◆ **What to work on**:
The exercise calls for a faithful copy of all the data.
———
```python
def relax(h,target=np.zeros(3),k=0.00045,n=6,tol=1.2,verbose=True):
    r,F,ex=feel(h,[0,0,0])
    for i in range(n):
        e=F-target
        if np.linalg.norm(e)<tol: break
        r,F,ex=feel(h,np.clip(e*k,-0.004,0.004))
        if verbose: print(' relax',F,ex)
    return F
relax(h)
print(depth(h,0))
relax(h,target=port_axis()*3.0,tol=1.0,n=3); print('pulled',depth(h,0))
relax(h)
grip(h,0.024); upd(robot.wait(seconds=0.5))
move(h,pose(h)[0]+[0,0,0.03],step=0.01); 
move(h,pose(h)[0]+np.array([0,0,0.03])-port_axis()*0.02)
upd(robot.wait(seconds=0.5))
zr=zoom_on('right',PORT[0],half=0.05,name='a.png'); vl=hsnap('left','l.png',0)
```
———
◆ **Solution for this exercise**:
```python
def relax(h,target=np.zeros(3),k=0.00045,n=6,tol=1.2,verbose=True):
    r,F,ex=feel(h,[0,0,0])
    for i in range(n):
        e=F-target
        if np.linalg.norm(e)<tol: break
        r,F,ex=feel(h,np.clip(e*k,-0.004,0.004))
        if verbose: print(' relax',F,ex)
    return F
relax(h)
print(depth(h,0))
relax(h,target=port_axis()*3.0,tol=1.0,n=3); print('pulled',depth(h,0))
relax(h)
grip(h,0.024); upd(robot.wait(seconds=0.5))
move(h,pose(h)[0]+[0,0,0.03],step=0.01); 
move(h,pose(h)[0]+np.array([0,0,0.03])-port_axis()*0.02)
upd(robot.wait(seconds=0.5))
zr=zoom_on('right',PORT[0],half=0.05,name='a.png'); vl=hsnap('left','l.png',0)
```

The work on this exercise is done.